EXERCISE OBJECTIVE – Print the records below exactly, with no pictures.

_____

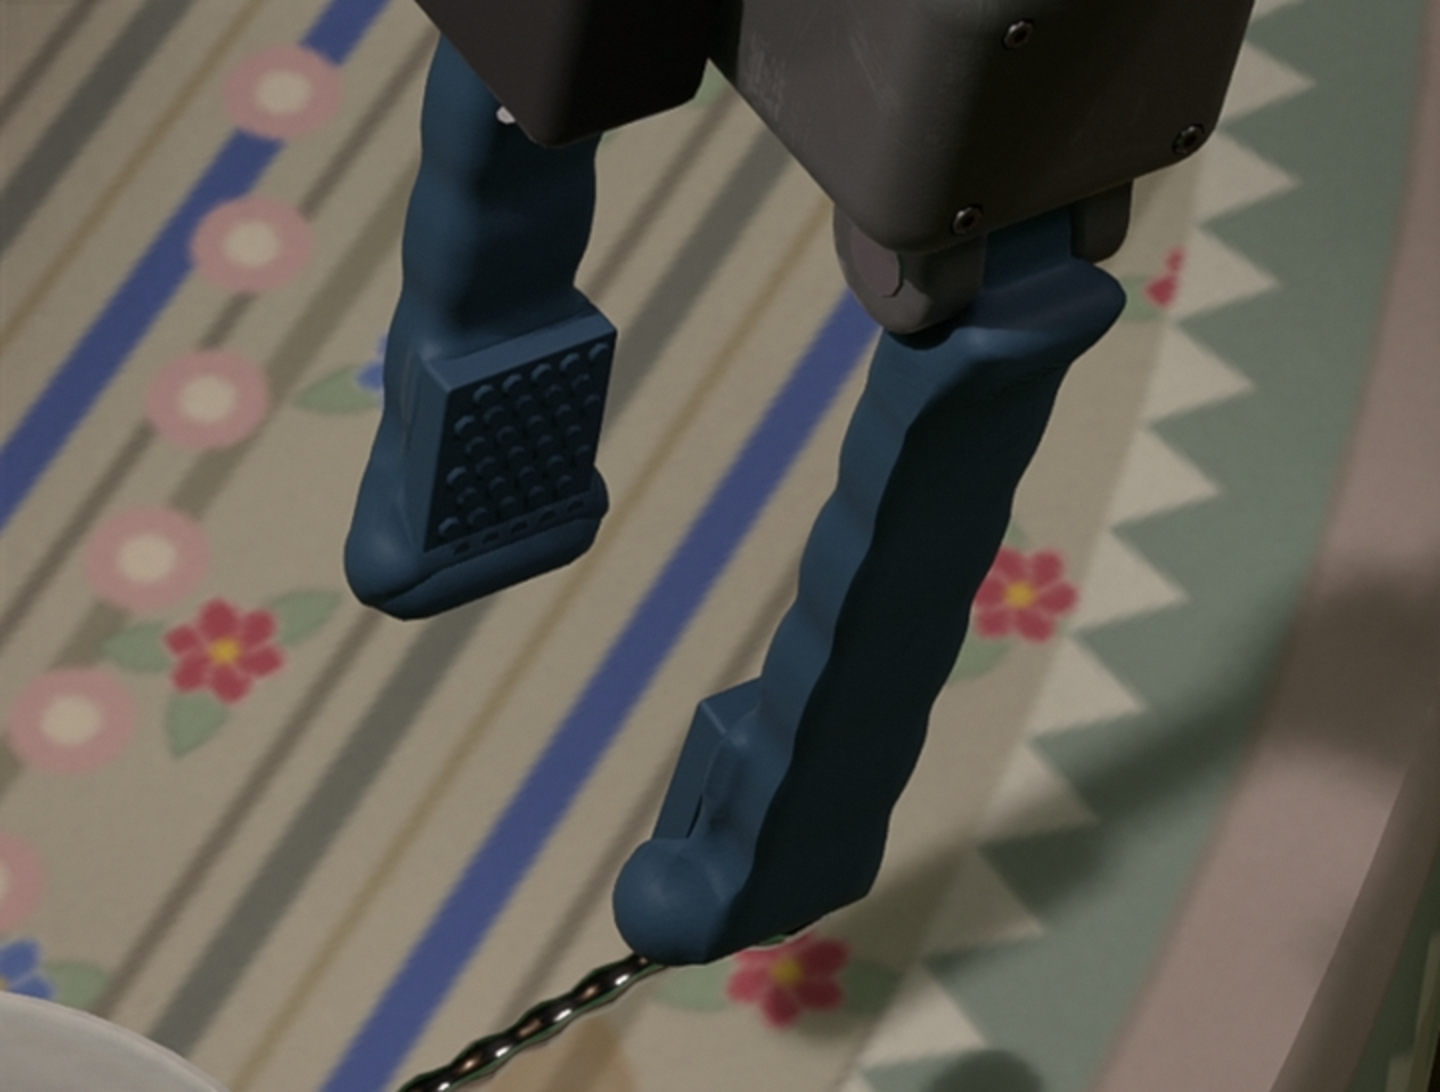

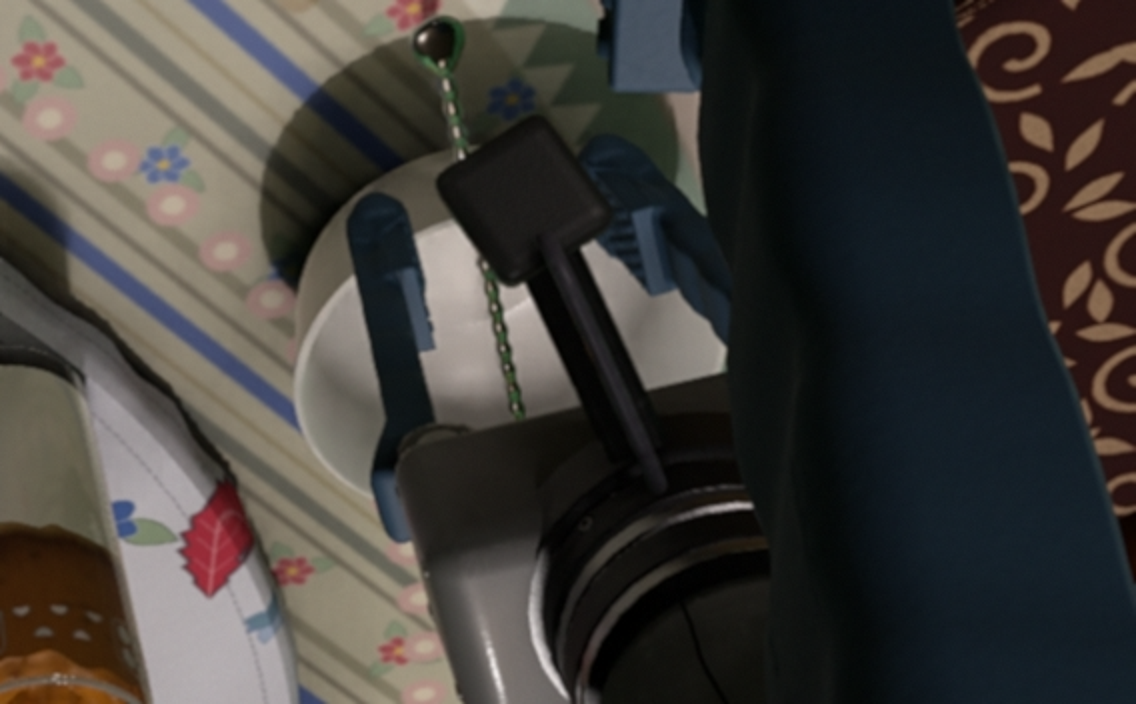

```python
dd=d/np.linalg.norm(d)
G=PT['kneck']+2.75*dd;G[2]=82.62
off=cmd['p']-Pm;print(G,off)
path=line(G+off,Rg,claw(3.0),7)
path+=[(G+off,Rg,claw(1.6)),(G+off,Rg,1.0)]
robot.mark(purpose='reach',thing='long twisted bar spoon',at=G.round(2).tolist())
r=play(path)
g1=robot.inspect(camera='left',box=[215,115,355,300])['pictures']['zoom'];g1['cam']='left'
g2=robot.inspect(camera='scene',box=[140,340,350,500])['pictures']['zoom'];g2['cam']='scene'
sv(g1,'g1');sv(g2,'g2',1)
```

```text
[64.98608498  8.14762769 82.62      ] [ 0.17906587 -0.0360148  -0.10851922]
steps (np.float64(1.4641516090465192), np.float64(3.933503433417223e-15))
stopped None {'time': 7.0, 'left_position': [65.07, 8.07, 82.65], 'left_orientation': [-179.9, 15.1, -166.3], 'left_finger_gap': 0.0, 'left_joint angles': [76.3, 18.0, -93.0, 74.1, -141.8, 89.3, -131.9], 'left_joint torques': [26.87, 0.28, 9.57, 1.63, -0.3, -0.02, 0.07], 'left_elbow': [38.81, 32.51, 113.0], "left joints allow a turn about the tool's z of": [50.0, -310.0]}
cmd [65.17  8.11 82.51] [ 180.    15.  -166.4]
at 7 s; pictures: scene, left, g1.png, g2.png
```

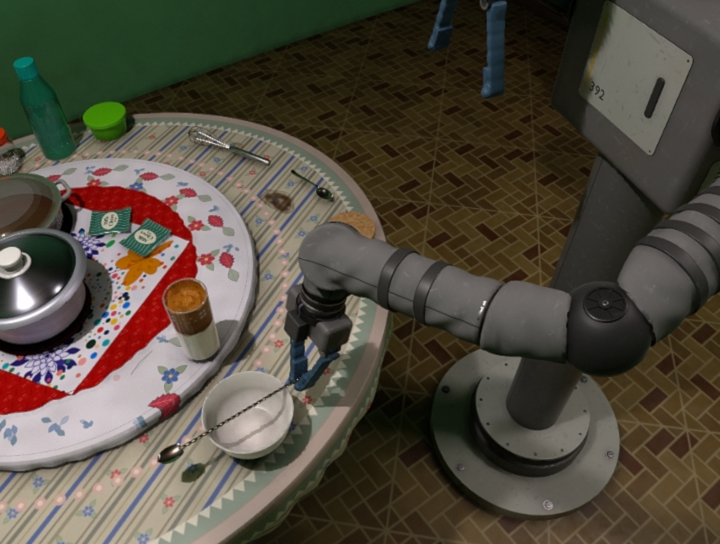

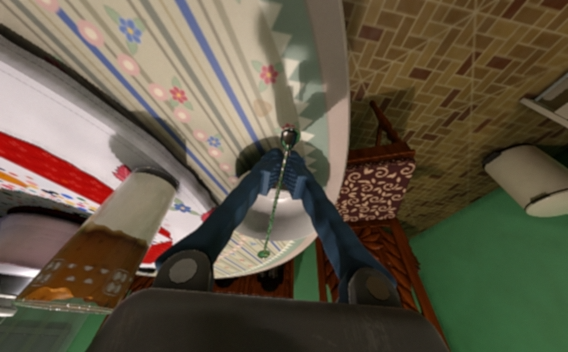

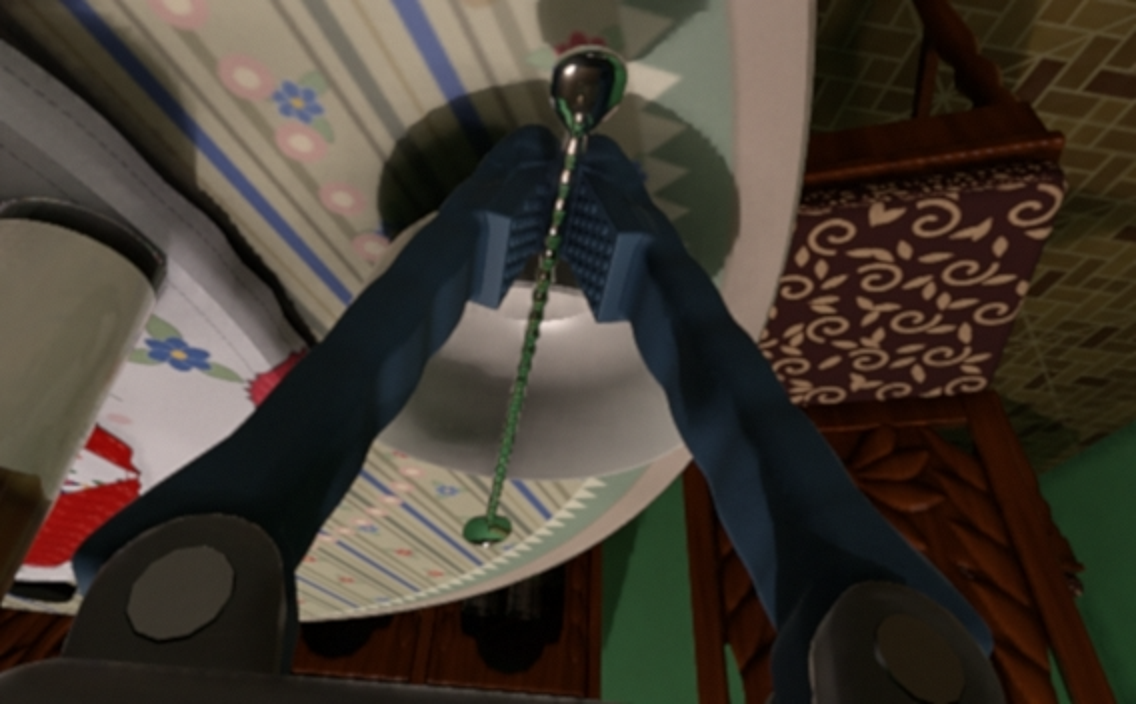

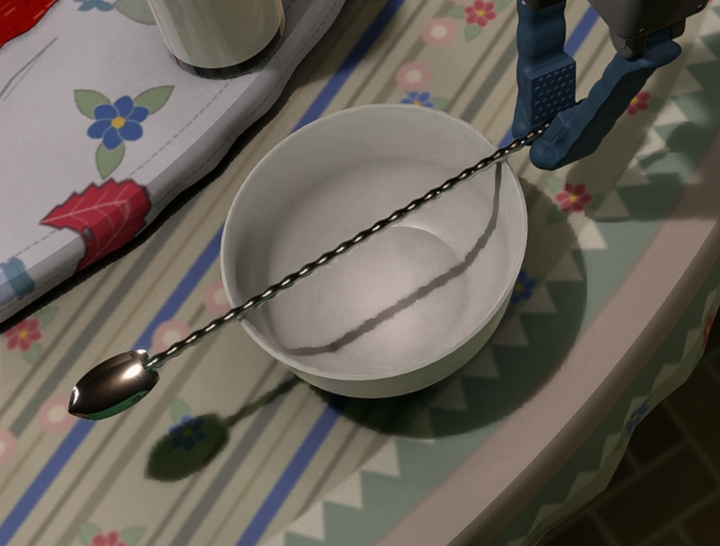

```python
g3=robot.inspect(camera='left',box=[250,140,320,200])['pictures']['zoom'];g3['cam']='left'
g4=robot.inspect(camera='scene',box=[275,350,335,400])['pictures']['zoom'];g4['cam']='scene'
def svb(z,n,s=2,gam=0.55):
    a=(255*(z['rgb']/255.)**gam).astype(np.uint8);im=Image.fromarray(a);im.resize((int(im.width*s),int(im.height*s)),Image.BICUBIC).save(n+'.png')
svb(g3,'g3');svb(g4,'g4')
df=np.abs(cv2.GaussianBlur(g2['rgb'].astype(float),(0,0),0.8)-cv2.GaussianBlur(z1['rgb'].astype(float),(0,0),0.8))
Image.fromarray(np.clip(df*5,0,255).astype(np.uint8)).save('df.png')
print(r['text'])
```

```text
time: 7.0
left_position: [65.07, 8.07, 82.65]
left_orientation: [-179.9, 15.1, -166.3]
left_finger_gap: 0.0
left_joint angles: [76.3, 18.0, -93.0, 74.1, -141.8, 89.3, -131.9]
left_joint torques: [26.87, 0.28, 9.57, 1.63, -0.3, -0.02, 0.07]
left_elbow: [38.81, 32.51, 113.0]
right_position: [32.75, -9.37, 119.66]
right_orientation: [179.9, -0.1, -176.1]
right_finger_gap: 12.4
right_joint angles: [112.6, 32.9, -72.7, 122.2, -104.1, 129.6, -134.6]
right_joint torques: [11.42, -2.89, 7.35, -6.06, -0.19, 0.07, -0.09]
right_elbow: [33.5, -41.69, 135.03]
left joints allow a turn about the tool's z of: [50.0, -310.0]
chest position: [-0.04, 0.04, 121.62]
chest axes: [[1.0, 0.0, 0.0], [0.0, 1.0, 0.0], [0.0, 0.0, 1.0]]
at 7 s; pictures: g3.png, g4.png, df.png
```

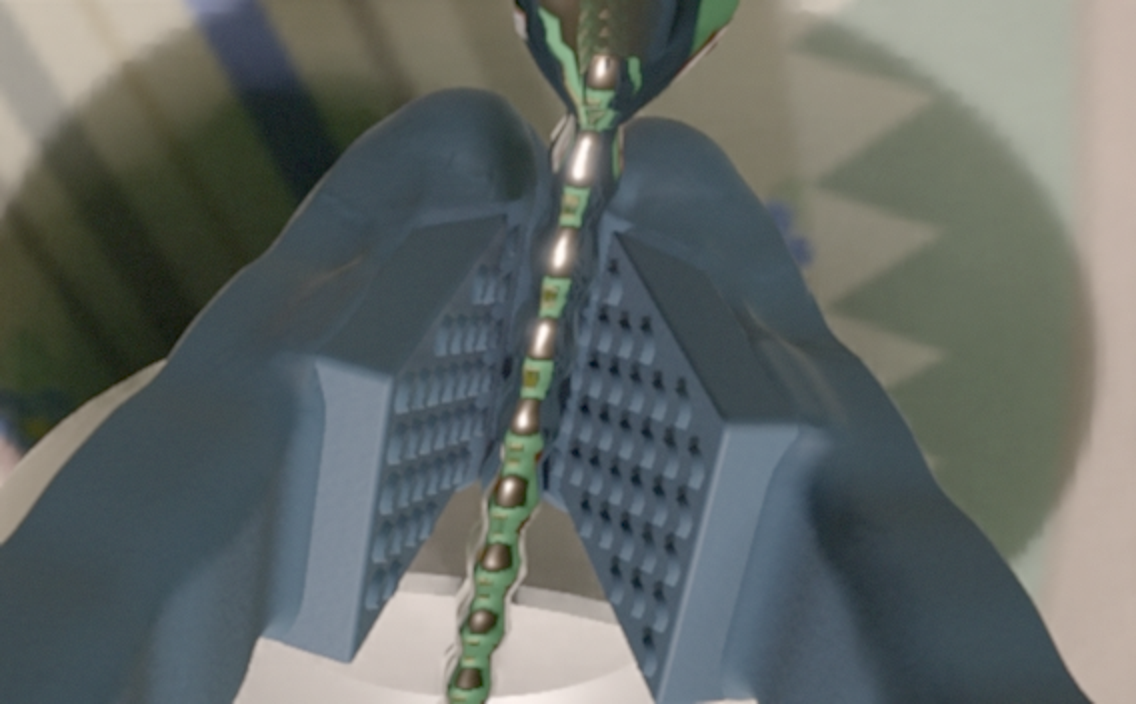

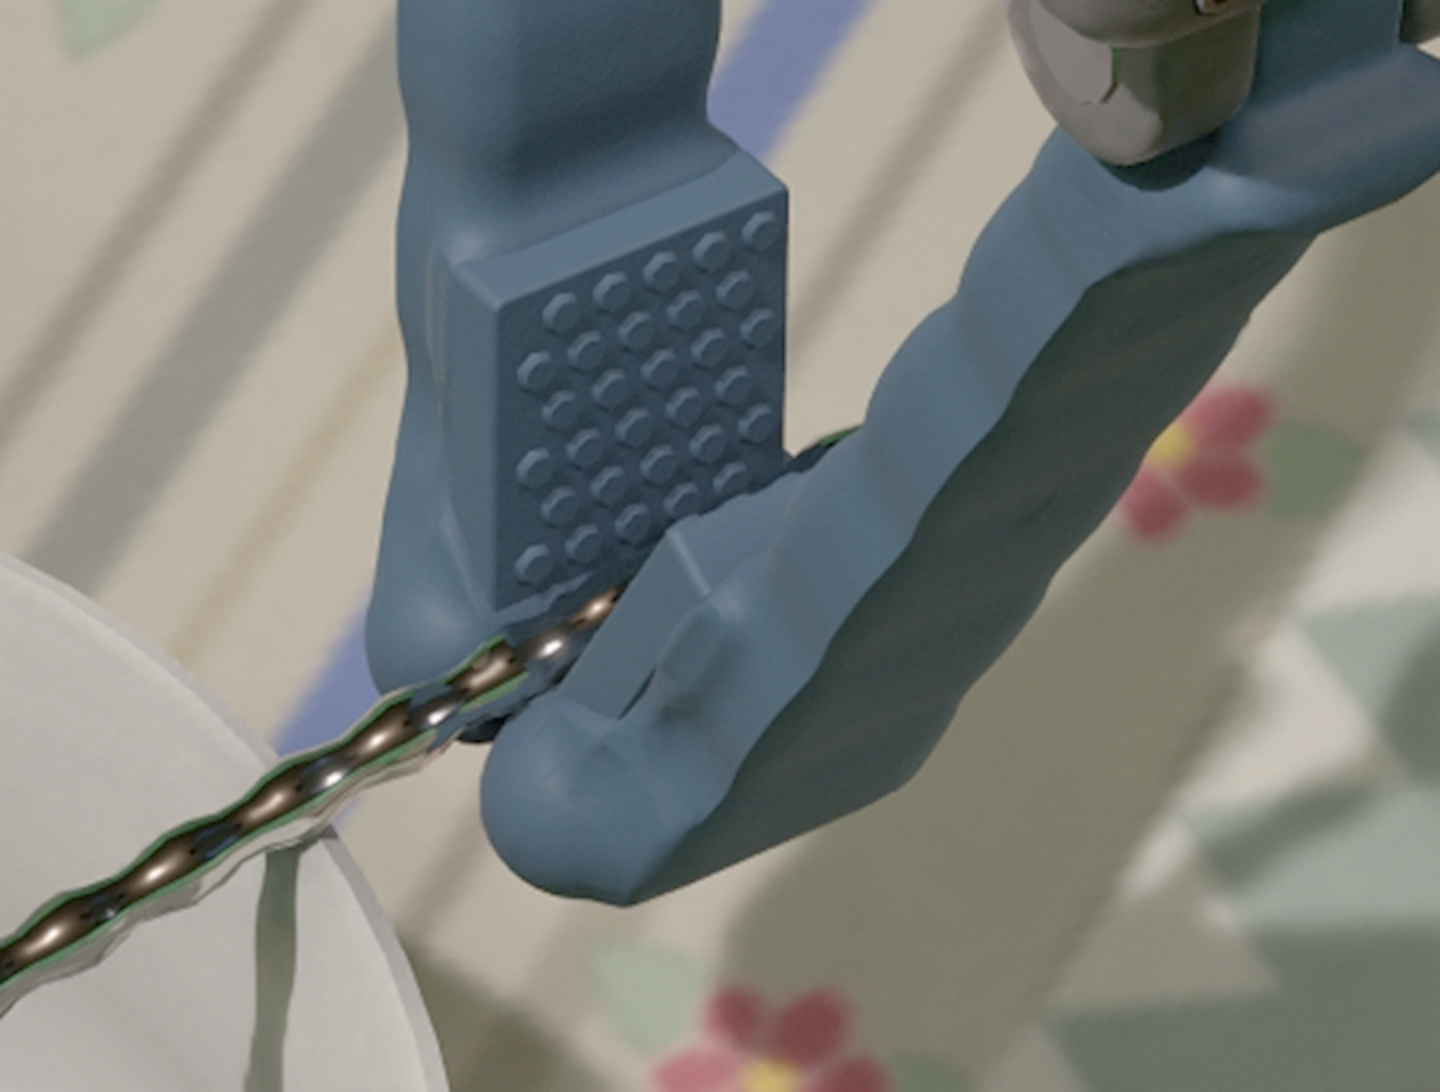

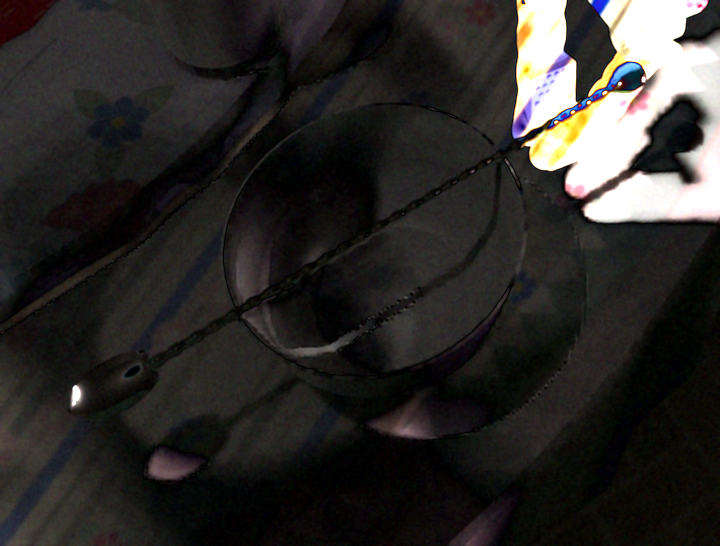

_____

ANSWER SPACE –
```python
dd=d/np.linalg.norm(d)
G=PT['kneck']+2.75*dd;G[2]=82.62
off=cmd['p']-Pm;print(G,off)
path=line(G+off,Rg,claw(3.0),7)
path+=[(G+off,Rg,claw(1.6)),(G+off,Rg,1.0)]
robot.mark(purpose='reach',thing='long twisted bar spoon',at=G.round(2).tolist())
r=play(path)
g1=robot.inspect(camera='left',box=[215,115,355,300])['pictures']['zoom'];g1['cam']='left'
g2=robot.inspect(camera='scene',box=[140,340,350,500])['pictures']['zoom'];g2['cam']='scene'
sv(g1,'g1');sv(g2,'g2',1)
```

```text
[64.98608498  8.14762769 82.62      ] [ 0.17906587 -0.0360148  -0.10851922]
steps (np.float64(1.4641516090465192), np.float64(3.933503433417223e-15))
stopped None {'time': 7.0, 'left_position': [65.07, 8.07, 82.65], 'left_orientation': [-179.9, 15.1, -166.3], 'left_finger_gap': 0.0, 'left_joint angles': [76.3, 18.0, -93.0, 74.1, -141.8, 89.3, -131.9], 'left_joint torques': [26.87, 0.28, 9.57, 1.63, -0.3, -0.02, 0.07], 'left_elbow': [38.81, 32.51, 113.0], "left joints allow a turn about the tool's z of": [50.0, -310.0]}
cmd [65.17  8.11 82.51] [ 180.    15.  -166.4]
at 7 s; pictures: scene, left, g1.png, g2.png
```





```python
g3=robot.inspect(camera='left',box=[250,140,320,200])['pictures']['zoom'];g3['cam']='left'
g4=robot.inspect(camera='scene',box=[275,350,335,400])['pictures']['zoom'];g4['cam']='scene'
def svb(z,n,s=2,gam=0.55):
    a=(255*(z['rgb']/255.)**gam).astype(np.uint8);im=Image.fromarray(a);im.resize((int(im.width*s),int(im.height*s)),Image.BICUBIC).save(n+'.png')
svb(g3,'g3');svb(g4,'g4')
df=np.abs(cv2.GaussianBlur(g2['rgb'].astype(float),(0,0),0.8)-cv2.GaussianBlur(z1['rgb'].astype(float),(0,0),0.8))
Image.fromarray(np.clip(df*5,0,255).astype(np.uint8)).save('df.png')
print(r['text'])
```

```text
time: 7.0
left_position: [65.07, 8.07, 82.65]
left_orientation: [-179.9, 15.1, -166.3]
left_finger_gap: 0.0
left_joint angles: [76.3, 18.0, -93.0, 74.1, -141.8, 89.3, -131.9]
left_joint torques: [26.87, 0.28, 9.57, 1.63, -0.3, -0.02, 0.07]
left_elbow: [38.81, 32.51, 113.0]
right_position: [32.75, -9.37, 119.66]
right_orientation: [179.9, -0.1, -176.1]
right_finger_gap: 12.4
right_joint angles: [112.6, 32.9, -72.7, 122.2, -104.1, 129.6, -134.6]
right_joint torques: [11.42, -2.89, 7.35, -6.06, -0.19, 0.07, -0.09]
right_elbow: [33.5, -41.69, 135.03]
left joints allow a turn about the tool's z of: [50.0, -310.0]
chest position: [-0.04, 0.04, 121.62]
chest axes: [[1.0, 0.0, 0.0], [0.0, 1.0, 0.0], [0.0, 0.0, 1.0]]
at 7 s; pictures: g3.png, g4.png, df.png
```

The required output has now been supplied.